Stacks similar to the stack of perverse sheaves

TL;DR

This paper introduces a new class of stacks called 'stacks of type P' on topological spaces, generalizing the structure of perverse sheaves and establishing foundational properties and equivalences for these stacks.

Contribution

It defines stacks of type P, shows they share key structural features with perverse sheaves, and develops a tilting formalism for these stacks.

Findings

Stacks of type P are locally equivalent to MacPherson-Vilonen constructions.

Under connectedness conditions, their global sections correspond to modules over finite-dimensional algebras.
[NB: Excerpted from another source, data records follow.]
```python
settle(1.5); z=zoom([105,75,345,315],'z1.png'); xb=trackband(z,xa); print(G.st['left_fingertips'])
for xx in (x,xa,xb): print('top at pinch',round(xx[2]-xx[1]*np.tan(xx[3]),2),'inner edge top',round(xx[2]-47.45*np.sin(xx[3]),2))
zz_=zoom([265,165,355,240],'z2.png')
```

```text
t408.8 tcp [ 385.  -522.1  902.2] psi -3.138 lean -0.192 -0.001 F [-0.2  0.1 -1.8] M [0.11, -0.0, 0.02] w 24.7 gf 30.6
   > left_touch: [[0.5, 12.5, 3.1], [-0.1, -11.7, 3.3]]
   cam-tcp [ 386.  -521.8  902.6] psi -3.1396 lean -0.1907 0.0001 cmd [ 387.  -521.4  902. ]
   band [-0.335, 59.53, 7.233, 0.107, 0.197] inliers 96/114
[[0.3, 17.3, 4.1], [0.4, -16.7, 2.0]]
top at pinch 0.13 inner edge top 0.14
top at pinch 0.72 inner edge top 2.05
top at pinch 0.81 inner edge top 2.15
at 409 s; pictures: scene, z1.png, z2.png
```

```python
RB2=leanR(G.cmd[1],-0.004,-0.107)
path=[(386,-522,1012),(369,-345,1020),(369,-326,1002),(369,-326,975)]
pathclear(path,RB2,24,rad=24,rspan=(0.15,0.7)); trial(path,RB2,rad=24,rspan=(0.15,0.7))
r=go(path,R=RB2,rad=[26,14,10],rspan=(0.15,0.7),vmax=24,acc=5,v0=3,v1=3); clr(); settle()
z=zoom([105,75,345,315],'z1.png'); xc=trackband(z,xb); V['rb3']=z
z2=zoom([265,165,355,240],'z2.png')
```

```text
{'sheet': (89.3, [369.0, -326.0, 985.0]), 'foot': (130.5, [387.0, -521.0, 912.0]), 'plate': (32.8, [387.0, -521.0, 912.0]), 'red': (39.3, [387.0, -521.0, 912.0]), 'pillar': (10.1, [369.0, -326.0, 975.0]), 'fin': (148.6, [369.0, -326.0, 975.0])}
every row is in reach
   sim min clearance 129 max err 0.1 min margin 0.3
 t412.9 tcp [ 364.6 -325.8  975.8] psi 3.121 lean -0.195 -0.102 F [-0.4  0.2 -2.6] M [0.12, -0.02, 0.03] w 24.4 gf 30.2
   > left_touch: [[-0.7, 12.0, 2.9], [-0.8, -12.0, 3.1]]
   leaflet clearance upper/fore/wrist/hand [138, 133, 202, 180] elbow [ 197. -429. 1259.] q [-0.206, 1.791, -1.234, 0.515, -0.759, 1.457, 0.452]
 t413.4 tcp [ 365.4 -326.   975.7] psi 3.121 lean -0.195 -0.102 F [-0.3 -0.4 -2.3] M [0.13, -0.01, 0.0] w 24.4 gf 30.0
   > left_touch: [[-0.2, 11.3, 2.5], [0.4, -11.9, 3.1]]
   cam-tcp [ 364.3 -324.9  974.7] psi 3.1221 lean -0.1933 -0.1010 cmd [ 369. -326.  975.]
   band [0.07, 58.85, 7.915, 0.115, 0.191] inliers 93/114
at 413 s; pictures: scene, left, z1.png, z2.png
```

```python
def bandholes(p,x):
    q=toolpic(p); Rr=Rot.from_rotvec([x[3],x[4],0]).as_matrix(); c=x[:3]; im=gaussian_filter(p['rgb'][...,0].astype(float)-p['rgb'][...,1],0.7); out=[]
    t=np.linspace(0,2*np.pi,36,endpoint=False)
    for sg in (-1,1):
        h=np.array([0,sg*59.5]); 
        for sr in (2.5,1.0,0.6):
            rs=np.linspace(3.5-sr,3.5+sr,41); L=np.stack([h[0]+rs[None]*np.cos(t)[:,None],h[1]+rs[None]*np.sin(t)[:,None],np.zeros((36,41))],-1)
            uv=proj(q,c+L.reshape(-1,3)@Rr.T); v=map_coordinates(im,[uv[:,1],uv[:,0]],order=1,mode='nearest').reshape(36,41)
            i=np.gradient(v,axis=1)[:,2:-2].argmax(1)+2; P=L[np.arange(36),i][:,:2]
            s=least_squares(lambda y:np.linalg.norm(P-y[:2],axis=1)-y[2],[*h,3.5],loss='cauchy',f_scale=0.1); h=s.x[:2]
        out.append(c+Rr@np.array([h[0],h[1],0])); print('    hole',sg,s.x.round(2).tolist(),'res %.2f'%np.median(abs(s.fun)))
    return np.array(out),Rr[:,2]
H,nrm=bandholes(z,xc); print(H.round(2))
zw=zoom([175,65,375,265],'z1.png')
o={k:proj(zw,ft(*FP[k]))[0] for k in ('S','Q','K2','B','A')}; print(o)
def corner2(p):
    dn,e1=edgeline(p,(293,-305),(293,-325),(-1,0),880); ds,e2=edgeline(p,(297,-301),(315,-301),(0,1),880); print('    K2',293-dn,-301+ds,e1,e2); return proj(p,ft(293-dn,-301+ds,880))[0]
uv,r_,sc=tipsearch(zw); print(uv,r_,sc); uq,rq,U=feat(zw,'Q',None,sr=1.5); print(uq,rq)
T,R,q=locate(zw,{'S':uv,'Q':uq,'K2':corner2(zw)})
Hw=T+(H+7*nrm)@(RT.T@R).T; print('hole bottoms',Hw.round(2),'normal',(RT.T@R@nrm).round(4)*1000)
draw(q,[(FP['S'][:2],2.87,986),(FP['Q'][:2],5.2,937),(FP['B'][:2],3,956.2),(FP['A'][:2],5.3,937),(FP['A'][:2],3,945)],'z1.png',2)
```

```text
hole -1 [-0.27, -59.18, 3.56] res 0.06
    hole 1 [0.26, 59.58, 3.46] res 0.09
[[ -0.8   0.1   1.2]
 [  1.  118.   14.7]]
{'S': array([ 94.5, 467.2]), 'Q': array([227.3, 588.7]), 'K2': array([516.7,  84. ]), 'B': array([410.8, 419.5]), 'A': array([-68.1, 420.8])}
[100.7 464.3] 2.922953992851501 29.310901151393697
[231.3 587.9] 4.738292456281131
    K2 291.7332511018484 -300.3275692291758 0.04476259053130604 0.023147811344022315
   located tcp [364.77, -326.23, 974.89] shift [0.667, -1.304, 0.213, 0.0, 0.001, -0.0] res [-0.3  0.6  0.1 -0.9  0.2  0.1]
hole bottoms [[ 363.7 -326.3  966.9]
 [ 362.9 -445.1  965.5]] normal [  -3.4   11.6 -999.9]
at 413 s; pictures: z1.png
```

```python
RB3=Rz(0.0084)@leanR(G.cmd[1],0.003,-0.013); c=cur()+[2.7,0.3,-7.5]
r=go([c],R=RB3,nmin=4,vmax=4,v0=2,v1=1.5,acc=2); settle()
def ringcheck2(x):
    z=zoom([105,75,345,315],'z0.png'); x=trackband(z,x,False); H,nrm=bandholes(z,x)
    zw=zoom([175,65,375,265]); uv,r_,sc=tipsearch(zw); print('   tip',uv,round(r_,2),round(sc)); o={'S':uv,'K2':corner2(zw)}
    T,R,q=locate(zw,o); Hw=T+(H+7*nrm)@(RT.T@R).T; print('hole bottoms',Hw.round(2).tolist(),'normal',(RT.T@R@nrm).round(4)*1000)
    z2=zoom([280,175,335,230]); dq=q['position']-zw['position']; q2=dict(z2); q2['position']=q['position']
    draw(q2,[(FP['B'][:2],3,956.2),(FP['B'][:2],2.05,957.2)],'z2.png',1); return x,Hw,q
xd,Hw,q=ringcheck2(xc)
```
The paper develops a tilting formalism for stacks of type P.

Abstract

We introduce, on a topological space X, a class of stacks of abelian categories we call "stacks of type P." This class of stacks includes the stack of perverse sheaves (of any perversity, constructible with respect to a fixed stratification), and is singled out by fairly innocuous axioms. We show that some basic structure theory for perverse sheaves holds for a general stack of type P: such a stack is locally equivalent to a MacPherson-Vilonen construction, and under certain connectedness conditions its category of global objects is equivalent to the category of modules over a finite-dimensional algebra. To prove these results we develop a rudimentary tilting formalism for stacks of type P -- another sense in which these stacks are "similar to stacks of perverse sheaves."